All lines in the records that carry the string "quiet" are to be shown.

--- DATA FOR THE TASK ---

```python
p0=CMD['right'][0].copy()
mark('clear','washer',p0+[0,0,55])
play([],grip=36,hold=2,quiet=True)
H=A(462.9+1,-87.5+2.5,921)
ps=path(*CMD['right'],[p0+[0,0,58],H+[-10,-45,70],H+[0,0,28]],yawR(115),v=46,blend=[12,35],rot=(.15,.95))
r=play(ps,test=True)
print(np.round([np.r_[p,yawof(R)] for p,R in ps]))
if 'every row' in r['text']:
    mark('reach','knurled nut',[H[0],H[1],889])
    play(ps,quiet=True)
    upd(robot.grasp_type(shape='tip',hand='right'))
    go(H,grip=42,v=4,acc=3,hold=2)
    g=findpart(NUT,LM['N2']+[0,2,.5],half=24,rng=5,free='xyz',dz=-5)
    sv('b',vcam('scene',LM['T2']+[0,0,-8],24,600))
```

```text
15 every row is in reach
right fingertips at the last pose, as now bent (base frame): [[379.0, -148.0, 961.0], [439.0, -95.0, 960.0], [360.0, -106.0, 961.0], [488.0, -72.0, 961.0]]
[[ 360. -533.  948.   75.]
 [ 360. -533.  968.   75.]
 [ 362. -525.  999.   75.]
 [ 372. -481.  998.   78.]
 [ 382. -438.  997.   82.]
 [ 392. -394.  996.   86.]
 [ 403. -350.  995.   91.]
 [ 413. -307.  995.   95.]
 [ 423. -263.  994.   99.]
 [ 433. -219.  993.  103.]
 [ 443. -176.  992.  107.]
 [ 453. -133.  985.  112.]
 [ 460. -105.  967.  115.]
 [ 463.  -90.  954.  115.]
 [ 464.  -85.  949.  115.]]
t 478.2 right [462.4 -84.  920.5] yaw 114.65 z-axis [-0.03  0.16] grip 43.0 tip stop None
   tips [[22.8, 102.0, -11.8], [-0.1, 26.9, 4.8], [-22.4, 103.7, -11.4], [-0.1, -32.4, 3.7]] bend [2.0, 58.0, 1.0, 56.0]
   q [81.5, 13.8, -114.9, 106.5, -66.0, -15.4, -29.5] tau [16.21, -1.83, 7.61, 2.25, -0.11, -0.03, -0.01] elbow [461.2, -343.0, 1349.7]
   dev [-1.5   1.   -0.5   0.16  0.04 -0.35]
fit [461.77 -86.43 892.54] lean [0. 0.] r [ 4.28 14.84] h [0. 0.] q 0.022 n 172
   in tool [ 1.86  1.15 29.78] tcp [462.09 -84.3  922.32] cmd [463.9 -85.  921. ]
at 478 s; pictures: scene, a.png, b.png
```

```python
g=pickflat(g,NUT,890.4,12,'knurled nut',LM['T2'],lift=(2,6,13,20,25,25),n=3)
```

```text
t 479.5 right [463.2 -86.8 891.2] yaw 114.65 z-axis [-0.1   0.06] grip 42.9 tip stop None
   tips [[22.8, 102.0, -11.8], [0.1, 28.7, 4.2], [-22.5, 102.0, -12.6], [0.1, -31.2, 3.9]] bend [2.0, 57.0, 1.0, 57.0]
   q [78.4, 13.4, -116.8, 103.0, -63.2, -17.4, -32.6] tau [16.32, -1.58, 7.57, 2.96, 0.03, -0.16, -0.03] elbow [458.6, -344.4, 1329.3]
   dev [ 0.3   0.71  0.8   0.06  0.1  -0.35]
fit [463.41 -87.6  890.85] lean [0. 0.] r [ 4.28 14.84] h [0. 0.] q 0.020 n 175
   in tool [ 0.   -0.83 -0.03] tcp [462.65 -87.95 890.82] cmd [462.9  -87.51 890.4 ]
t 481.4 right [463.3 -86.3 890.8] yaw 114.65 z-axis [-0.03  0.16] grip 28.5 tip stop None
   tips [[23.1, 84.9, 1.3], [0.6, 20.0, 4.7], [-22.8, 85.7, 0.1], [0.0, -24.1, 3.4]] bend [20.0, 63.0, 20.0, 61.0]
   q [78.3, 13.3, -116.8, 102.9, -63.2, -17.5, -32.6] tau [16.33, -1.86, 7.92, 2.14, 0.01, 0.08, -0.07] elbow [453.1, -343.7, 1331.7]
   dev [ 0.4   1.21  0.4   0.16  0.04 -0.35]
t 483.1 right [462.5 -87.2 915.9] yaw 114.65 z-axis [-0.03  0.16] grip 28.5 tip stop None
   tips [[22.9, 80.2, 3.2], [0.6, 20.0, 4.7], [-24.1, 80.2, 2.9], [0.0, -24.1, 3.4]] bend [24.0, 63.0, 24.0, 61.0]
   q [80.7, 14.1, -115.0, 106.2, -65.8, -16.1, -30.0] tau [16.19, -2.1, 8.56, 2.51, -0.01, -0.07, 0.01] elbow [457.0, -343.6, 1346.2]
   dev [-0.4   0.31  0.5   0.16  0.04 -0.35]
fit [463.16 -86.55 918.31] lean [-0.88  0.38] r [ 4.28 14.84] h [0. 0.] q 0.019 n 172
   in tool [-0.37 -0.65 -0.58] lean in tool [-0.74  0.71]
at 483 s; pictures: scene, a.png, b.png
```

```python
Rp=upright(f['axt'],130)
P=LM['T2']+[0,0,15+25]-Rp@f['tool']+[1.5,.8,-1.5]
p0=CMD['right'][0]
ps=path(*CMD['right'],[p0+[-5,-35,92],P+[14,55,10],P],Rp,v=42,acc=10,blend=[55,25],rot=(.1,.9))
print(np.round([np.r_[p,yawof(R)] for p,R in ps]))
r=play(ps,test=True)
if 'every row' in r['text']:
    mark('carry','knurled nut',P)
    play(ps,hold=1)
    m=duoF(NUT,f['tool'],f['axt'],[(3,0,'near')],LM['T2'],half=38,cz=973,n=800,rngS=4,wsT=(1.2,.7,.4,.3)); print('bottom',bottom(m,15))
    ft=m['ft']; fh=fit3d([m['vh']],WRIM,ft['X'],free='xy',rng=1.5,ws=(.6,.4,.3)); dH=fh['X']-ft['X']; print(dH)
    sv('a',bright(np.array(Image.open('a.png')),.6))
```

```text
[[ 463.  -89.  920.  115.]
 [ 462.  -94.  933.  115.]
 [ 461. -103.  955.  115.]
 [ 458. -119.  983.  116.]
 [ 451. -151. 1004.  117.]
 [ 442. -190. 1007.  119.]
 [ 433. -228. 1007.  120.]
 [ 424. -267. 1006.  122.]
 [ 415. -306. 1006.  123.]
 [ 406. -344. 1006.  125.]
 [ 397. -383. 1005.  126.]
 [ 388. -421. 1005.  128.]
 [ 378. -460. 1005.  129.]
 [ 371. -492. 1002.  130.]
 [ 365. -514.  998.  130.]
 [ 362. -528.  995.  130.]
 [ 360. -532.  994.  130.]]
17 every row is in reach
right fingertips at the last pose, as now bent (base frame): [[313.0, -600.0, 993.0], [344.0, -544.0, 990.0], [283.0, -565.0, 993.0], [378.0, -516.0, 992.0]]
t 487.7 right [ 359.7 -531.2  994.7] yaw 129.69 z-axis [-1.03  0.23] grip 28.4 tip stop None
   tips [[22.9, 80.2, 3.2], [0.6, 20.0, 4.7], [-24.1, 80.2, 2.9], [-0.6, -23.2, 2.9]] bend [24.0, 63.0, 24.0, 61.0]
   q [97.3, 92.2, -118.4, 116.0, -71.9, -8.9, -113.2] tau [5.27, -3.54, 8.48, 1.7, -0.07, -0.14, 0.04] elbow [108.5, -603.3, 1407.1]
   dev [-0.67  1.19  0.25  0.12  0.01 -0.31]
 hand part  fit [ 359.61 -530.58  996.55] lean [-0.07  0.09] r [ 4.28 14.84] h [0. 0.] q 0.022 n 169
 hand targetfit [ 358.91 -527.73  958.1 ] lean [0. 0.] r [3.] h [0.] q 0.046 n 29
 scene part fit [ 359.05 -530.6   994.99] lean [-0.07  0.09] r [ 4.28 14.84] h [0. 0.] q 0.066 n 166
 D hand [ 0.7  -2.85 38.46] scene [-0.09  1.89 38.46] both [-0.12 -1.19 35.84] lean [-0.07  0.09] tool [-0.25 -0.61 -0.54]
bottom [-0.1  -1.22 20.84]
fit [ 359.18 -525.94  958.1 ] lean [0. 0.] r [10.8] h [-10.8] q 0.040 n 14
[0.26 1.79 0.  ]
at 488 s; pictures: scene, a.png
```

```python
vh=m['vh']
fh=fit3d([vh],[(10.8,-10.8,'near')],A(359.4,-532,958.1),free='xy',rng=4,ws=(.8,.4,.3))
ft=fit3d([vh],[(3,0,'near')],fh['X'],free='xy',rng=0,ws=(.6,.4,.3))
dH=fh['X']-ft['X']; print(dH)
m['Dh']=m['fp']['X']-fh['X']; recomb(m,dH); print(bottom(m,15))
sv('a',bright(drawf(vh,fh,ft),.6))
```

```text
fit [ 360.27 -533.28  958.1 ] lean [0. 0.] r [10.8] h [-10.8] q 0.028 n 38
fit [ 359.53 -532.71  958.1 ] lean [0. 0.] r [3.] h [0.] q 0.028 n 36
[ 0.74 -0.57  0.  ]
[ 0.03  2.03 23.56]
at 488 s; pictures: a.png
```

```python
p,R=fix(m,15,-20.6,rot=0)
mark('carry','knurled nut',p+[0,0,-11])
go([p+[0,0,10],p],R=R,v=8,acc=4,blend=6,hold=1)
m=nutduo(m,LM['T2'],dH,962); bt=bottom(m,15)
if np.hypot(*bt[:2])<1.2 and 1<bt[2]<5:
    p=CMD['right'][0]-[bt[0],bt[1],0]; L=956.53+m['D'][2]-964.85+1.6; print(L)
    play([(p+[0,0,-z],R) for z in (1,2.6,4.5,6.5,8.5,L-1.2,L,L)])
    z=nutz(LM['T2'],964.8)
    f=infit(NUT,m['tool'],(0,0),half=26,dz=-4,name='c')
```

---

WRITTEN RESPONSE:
play([],grip=36,hold=2,quiet=True)
    play(ps,quiet=True)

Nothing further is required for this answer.